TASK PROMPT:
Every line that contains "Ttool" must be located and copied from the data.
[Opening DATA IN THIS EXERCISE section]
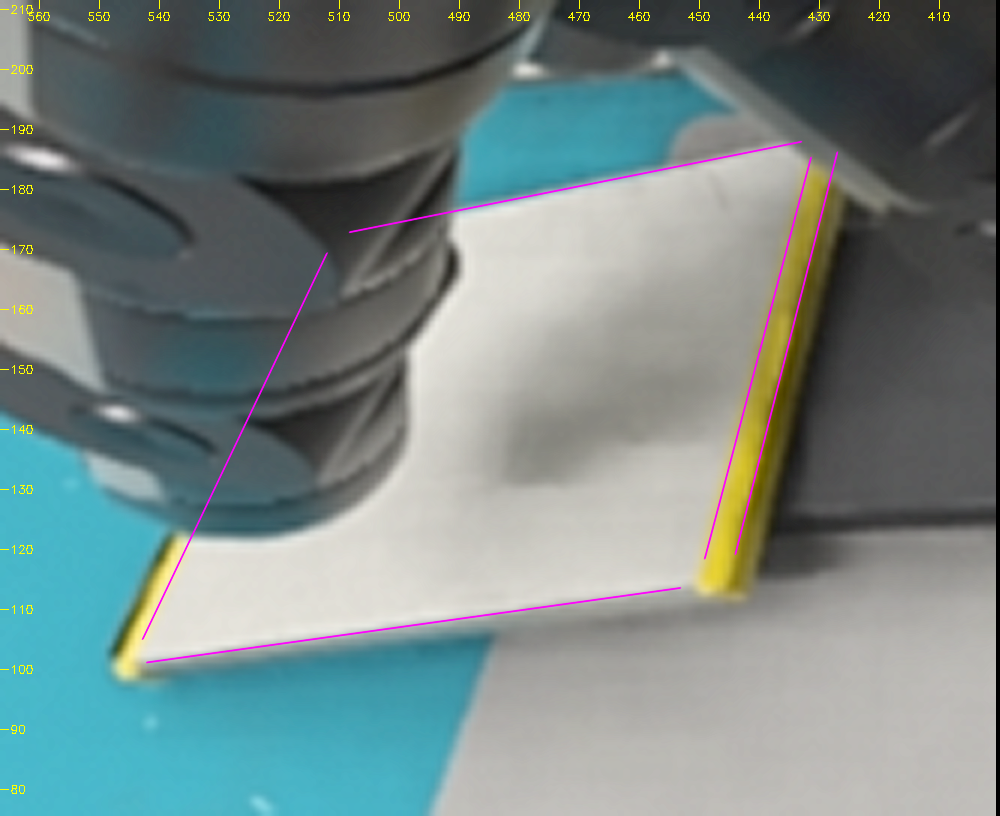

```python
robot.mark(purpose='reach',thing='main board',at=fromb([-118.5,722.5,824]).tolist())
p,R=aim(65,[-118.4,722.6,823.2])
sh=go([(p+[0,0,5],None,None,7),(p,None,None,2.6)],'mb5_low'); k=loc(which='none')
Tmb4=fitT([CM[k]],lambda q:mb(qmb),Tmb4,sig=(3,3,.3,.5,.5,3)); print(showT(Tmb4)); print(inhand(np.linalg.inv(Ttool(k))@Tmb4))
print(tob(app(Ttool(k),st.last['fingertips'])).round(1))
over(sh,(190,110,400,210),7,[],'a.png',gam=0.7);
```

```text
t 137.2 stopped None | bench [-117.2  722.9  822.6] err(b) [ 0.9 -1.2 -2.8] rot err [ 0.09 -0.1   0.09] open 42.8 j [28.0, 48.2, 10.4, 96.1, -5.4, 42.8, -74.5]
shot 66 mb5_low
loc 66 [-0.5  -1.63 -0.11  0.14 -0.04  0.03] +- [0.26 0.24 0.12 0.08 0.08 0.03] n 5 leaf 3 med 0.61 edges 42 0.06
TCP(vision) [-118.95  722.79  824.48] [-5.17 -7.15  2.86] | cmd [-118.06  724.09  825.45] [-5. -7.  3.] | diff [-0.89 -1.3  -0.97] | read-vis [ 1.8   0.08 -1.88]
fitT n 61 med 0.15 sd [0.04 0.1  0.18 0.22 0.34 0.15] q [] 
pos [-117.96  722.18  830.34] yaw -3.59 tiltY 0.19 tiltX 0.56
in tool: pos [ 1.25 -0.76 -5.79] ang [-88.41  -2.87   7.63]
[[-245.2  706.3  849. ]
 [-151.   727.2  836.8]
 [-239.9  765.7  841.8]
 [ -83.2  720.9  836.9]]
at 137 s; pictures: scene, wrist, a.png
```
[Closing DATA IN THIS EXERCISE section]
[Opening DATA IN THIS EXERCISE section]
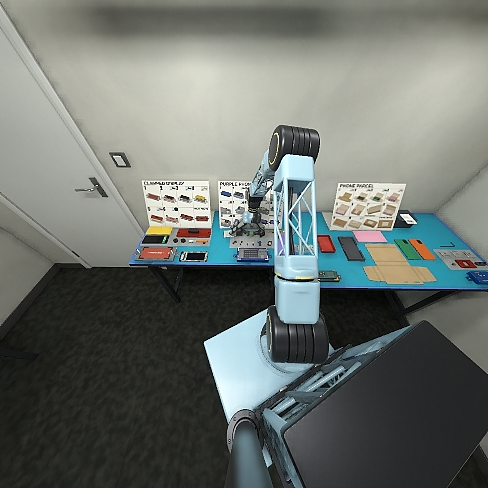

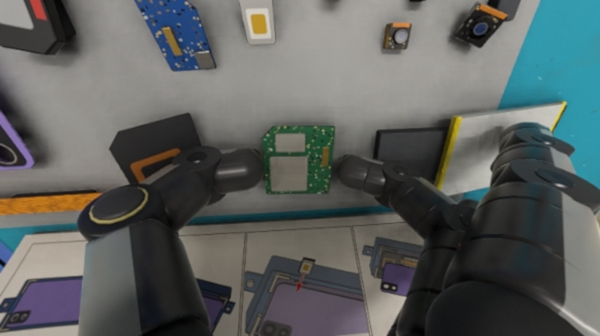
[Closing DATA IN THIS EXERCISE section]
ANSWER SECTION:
Tmb4=fitT([CM[k]],lambda q:mb(qmb),Tmb4,sig=(3,3,.3,.5,.5,3)); print(showT(Tmb4)); print(inhand(np.linalg.inv(Ttool(k))@Tmb4))
print(tob(app(Ttool(k),st.last['fingertips'])).round(1))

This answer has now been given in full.